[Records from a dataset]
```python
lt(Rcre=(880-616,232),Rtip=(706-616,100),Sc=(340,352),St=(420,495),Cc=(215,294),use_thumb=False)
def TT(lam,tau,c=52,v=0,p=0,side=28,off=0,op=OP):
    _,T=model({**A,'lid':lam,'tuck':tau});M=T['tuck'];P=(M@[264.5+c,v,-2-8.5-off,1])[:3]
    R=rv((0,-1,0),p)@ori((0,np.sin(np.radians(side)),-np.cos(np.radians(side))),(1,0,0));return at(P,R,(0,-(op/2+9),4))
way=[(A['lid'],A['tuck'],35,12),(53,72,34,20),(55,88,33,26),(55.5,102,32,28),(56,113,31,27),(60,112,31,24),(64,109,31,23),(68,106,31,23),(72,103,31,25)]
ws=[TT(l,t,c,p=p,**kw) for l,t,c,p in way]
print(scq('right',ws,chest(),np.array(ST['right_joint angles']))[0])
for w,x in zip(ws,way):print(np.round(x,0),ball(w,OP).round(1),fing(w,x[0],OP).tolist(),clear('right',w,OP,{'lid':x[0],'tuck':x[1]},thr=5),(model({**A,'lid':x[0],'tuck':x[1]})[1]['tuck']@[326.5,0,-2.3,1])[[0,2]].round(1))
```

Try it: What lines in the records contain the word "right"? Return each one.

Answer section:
print(scq('right',ws,chest(),np.array(ST['right_joint angles']))[0])
for w,x in zip(ws,way):print(np.round(x,0),ball(w,OP).round(1),fing(w,x[0],OP).tolist(),clear('right',w,OP,{'lid':x[0],'tuck':x[1]},thr=5),(model({**A,'lid':x[0],'tuck':x[1]})[1]['tuck']@[326.5,0,-2.3,1])[[0,2]].round(1))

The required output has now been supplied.